Claudia: In what way does it remind you of a high school?

Yosell: With all the people in there, basically it's a high school. That's how high school is out there. It just reminded me exactly like in California high school.

Claudia: In what ways do you think that being in the U.S. all that time shaped who you are?

Yosell: I think the only way I can put it really is just being strong. Because basically you got to learn how to mature in a faster way than you'd probably do it here. I've seen a couple of family members or friends here that are like 30 years old and they're still living with their dad and mom. They're just like not doing anything for their life, and opposed of people out there, most of them that I do know were just living by themselves and doing their thing. I'd say out there it's probably not that good because you’d get, because most of the people would get into some kind of a drug addiction or something like that. I’d say, here, here it'd be probably the same, but out there it'd be easier to make money. Here it's a lot harder. That's probably what's the difference here to there. That's what I'm saying, I think out there you learn how to be strong. When you come here, you're just like, "Oh." most people get depressed or frustrated here. Others actually know how to move on and continue. That's probably how I see it.

Claudia: Do you consider yourself Mexican or American?

Yosell: I've actually always said I consider myself Mexican. American, no, I was never that.

Claudia: If you could have stayed in the U.S., what do you think you might have done?

Yosell: I probably would have finished my university out there.

Claudia: Where were you going to school?

Yosell: I was studying in the University of Utah, so that was pretty interesting.

Claudia: And now that you're back in Mexico, what do you think you'd like to do over here, dreams?

Yosell: I just want to finish my university. When I was out in the States I would send money out here, so I have a house and stuff like that. I just want to just get done with my university and actually, you know, work on that. That's pretty much it, all the goals I do have on here. Yeah.

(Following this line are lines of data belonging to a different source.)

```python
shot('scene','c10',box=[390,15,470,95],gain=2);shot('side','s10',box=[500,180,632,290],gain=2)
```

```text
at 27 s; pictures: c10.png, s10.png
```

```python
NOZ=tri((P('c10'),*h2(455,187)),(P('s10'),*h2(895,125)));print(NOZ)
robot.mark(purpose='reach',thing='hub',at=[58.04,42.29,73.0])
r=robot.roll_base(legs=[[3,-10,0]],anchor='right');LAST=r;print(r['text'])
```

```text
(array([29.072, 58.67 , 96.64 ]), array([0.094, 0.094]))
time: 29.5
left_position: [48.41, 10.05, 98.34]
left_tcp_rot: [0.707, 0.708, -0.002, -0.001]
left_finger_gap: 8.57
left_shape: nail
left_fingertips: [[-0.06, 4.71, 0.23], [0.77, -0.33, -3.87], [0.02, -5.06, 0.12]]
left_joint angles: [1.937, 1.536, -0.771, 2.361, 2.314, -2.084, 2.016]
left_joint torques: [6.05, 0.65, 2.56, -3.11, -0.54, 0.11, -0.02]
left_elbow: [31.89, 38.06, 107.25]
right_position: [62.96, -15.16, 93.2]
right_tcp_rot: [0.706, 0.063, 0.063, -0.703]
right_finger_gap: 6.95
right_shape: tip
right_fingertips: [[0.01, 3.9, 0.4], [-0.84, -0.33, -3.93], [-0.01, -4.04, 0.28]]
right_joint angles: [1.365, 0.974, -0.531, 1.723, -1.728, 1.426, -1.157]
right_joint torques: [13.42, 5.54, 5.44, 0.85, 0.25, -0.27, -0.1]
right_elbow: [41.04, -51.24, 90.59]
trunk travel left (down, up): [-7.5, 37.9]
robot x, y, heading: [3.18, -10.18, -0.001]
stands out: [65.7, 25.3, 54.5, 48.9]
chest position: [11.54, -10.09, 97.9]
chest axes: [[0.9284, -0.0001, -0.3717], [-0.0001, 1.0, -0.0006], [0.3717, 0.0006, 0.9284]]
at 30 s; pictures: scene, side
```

Claudia: Well those are pretty much all the questions that I had, but now I want to give you a chance if there's anything else that you want to add, or anything that you want to tell me that you'd like me to know or anybody else who's listening to this, or whatever you want to say.

Yosell: Let's see, I like the program that you guys are doing, it's actually something very interesting that I haven't really seen around here, so that's probably a good thing. And other than that, I think you guys pretty much got everything. It's not that much into details, but I think you guys got it all.